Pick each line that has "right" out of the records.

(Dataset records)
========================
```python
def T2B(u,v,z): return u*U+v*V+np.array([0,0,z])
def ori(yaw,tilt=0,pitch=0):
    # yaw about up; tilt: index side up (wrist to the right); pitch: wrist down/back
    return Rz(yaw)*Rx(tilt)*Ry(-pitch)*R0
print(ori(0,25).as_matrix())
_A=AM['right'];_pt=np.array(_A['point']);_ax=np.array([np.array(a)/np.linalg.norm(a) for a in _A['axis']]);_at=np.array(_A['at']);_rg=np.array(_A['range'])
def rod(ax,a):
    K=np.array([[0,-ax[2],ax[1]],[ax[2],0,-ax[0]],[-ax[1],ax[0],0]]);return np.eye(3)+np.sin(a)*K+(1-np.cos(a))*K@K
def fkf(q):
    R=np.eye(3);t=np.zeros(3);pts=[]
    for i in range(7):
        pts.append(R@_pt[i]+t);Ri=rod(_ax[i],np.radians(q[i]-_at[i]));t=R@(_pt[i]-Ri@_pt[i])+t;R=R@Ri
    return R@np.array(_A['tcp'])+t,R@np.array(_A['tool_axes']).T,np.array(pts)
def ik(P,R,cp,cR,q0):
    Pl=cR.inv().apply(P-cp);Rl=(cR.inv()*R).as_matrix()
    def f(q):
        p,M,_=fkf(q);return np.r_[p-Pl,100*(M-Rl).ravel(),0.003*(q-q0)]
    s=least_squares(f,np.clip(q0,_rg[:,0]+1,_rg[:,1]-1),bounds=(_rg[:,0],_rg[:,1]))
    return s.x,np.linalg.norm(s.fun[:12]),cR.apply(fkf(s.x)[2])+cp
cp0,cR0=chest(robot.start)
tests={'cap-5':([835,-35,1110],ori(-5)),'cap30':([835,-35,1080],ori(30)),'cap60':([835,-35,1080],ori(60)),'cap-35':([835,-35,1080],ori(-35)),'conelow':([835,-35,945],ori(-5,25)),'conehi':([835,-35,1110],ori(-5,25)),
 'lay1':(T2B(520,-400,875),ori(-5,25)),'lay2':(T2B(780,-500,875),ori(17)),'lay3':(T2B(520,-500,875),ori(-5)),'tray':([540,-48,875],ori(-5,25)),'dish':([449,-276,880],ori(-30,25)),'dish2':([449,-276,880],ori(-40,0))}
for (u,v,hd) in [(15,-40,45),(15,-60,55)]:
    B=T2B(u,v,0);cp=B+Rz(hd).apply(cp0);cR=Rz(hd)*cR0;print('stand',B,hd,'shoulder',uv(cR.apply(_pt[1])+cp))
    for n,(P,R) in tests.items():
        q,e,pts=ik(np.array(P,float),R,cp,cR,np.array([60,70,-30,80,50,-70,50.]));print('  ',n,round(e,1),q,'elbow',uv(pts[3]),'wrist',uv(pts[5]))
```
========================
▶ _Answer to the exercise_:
    # yaw about up; tilt: index side up (wrist to the right); pitch: wrist down/back
_A=AM['right'];_pt=np.array(_A['point']);_ax=np.array([np.array(a)/np.linalg.norm(a) for a in _A['axis']]);_at=np.array(_A['at']);_rg=np.array(_A['range'])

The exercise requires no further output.